A John Braheny Songmine column from the archives…
Accession Number: C000000137-029-001 Document/Digital File, “Songmine: Collaboration Part IV: Can This Marriage Work? by John Braheny”, OCR converted text under same Accession Number
(Digitally converted text. Some errors may occur)
Songmine BY JOHN BRAHENY
COLLABORATION PART IV: Can this marriage work?
“My ego is my biggest problem when I collaborate,” says a successful L.A. songwriter. “I have to keep reminding myself that I’m collaborating with this lyricist because I really respect his work and when he offers a suggestion or asks me to change part of my melody to accomodate a lyric, I should give it a shot.” This problem, at least in part, was caused by the fact that he’d written the words and music himself for years and found it difficult to readjust his habits. It typifies a problem faced by all collaborators and unless it can be controlled, it becomes one of the most frequent causes of breakups. A negative and quarrelsome attitude can destroy any type of partnership, especially with people who are sensitive and involved with emotional issues. It’s not always easy to deal with someone who tells you your baby is ugly.

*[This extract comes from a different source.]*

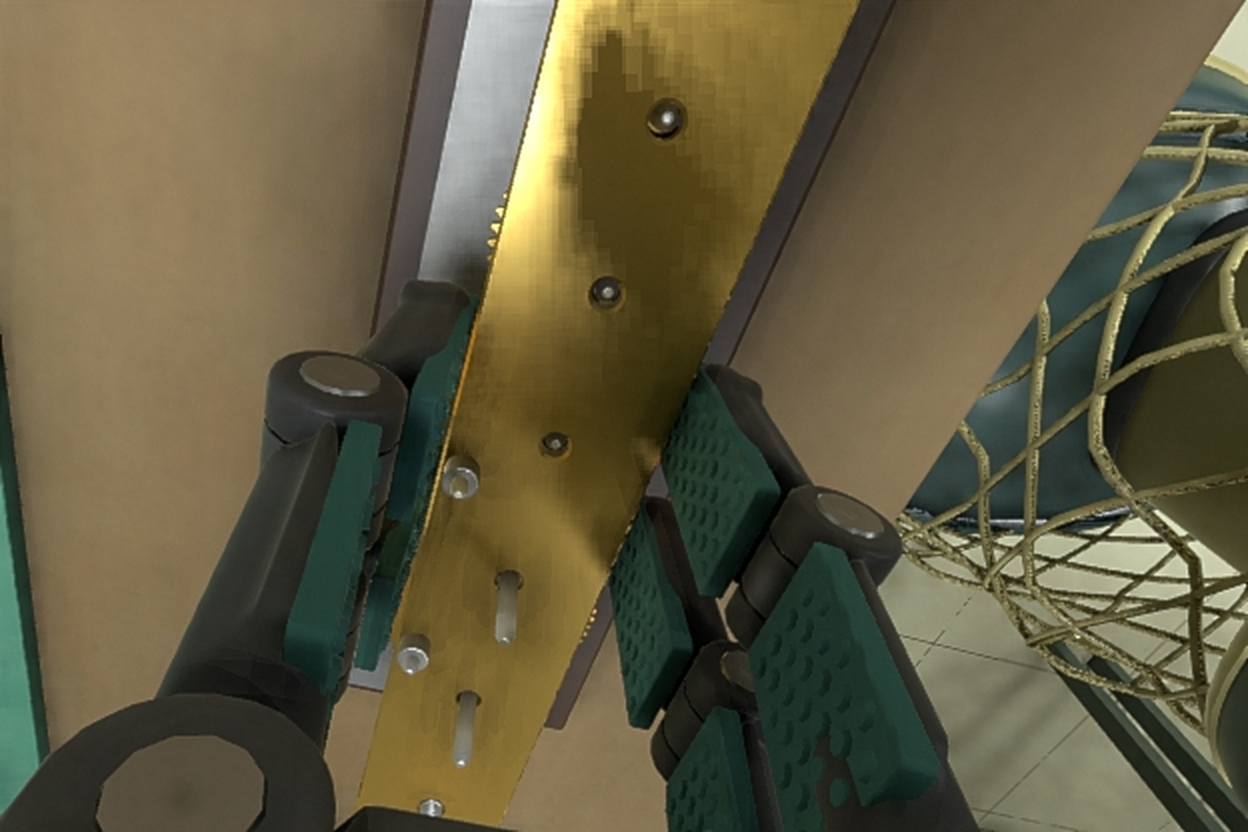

Remember that you’re both trying to make it pretty. We all want to believe that, because the baby comes from us, it’s already perfect. Even when you’re writing alone, the ability to step back from your song and look at it objectively is what makes you a professional rather than an amateur songwriter. When you’re working with someone else, that professional attitude becomes doubly important because criticism is a necessary part of the process–a good partner won’t let you get away with ignoring a flaw. It is, in fact, one of the primary benefits of collaborating. The one thing to keep foremost in your mind is that you’re both trying to create the best song possible. All criticism and response to it should be directed toward that goal rather than to protecting your ego by defending something just because you wrote it.

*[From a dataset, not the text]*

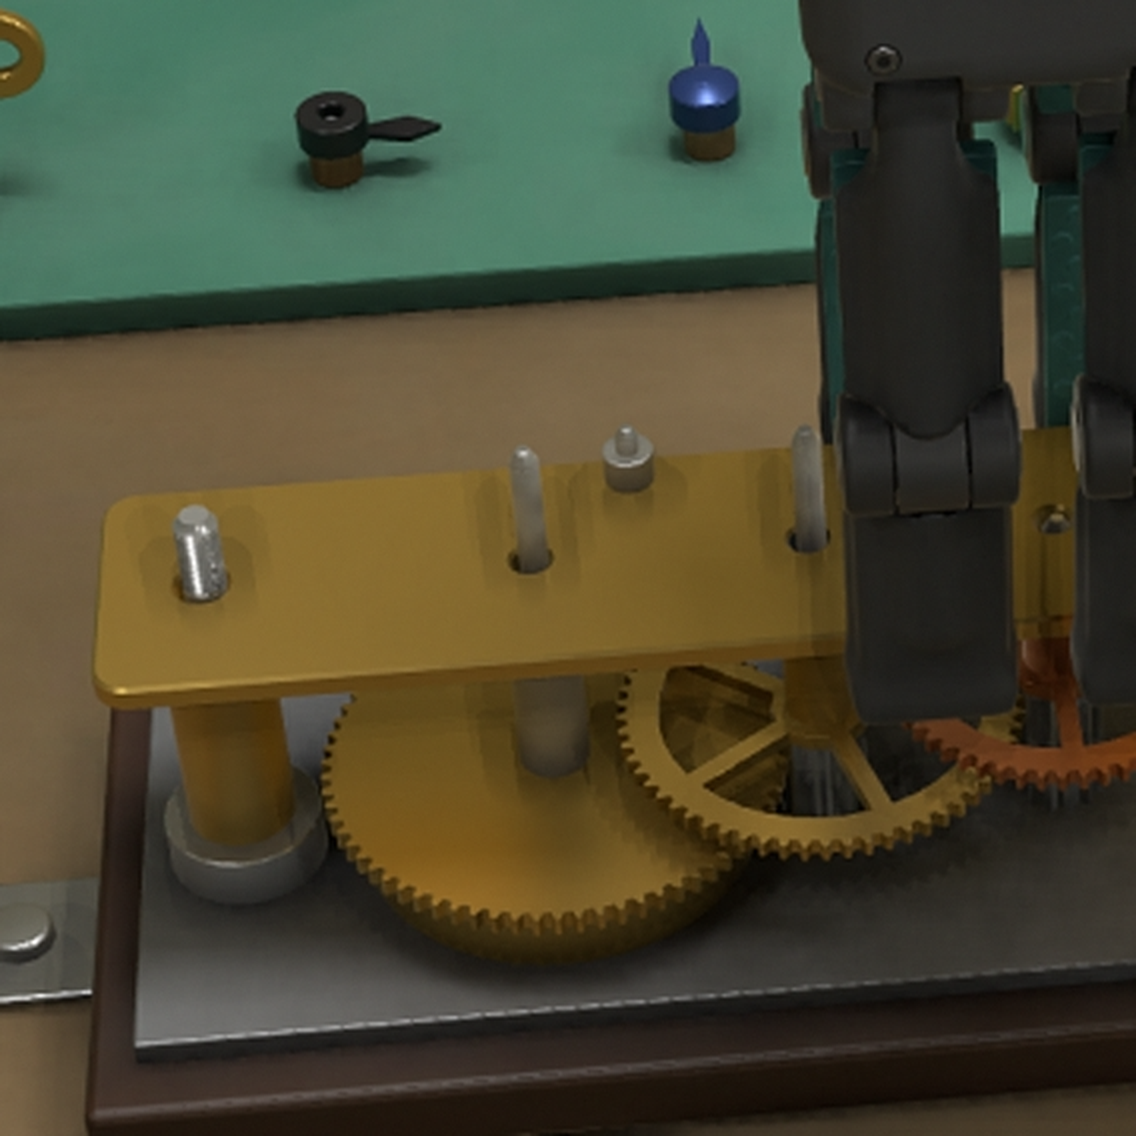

You’ll need to learn not only to accept criticism graciously but to give it. Giving criticism is an art in itself. When you’re beginning a relationship it’s crucial that it be done as gently and positively as possible. As your routine develops and you get more comfortable and trusting with each other you’ll probably work out some shorthand that will speed up the process of criticism. You’ll also get to know which buttons not to push. For instance, there’s a lot of difference between saying That line sucks!” and “Let’s make that line stronger.” The former is an unqualified putdown. The latter acknowledges it could be better, offers a challenge, and implies faith that you and your partner can do it. It’s important that you continuously acknowledge your partner’s talent and compli-ment his/her good ideas. In an atmosphere where your partner knows he/she is respected, criticism becomes much easier. If you find few causes for compliments, you should be writing with someone else.
Approaches to collaboration are as varied as the combinations of individuals involved. It’s very important that you find out right away how your prospective partner likes to work. Here are some of the variables: 1. Writing lyric and music alone and getting together later. Some people get very uptight when their partner is in the same room. It disturbs their creative flow. They may be open to criticism and change later but they need to get something to work from first. Some lyricists would rather write to a finished melody and vice versa. This method makes it easier to write by correspondence. Some who write this way will take their melody or lyric to several writers in succession and say “Take this lyric (or tune) for a week. I’ll hear what you’ve come up with then and if I like it, great, and if not I’ll take it to someone else.” For those writers, it saves the hassle of waiting endlessly for a collaborator to finish a song. A very common problem. 2. Writing together in the same room. Writers who work this way love the give and take and instant feedback. They’re into the excitement and high energy level that can happen when they really start to “cook.” It’s particularly good for those who write both lyrics and music so ideas can be stimulated and shared in both areas. With this type of collaboration your compatability becomes more important. What time of day is your best creative time? Can you work every day or once a week? Do you like each other and not feel intimidated? Regardless of the approach, you’ll also need stylistic compatability and you’ll need to decide whether you or your partner also want to collaborate with others. As in all other partnership efforts (including marriage) give and take and understanding are the keys.
MARCH 20 — APRIL 2
See all previous entries in the Songmine Series
About Songmine and Music Connection Magazine:
John Braheny met Eric Bettelli and Michael Dolan right before they were going to publish Music Connection magazine. Eric and Michael wanted to get their publication out to as many songwriters as they could. They had already heard of the LA Songwriters Showcase, and of John and his partner, Len Chandler. John’s goal was to advertise the schedule of guest speakers and performers at the weekly Showcase… so they made a deal.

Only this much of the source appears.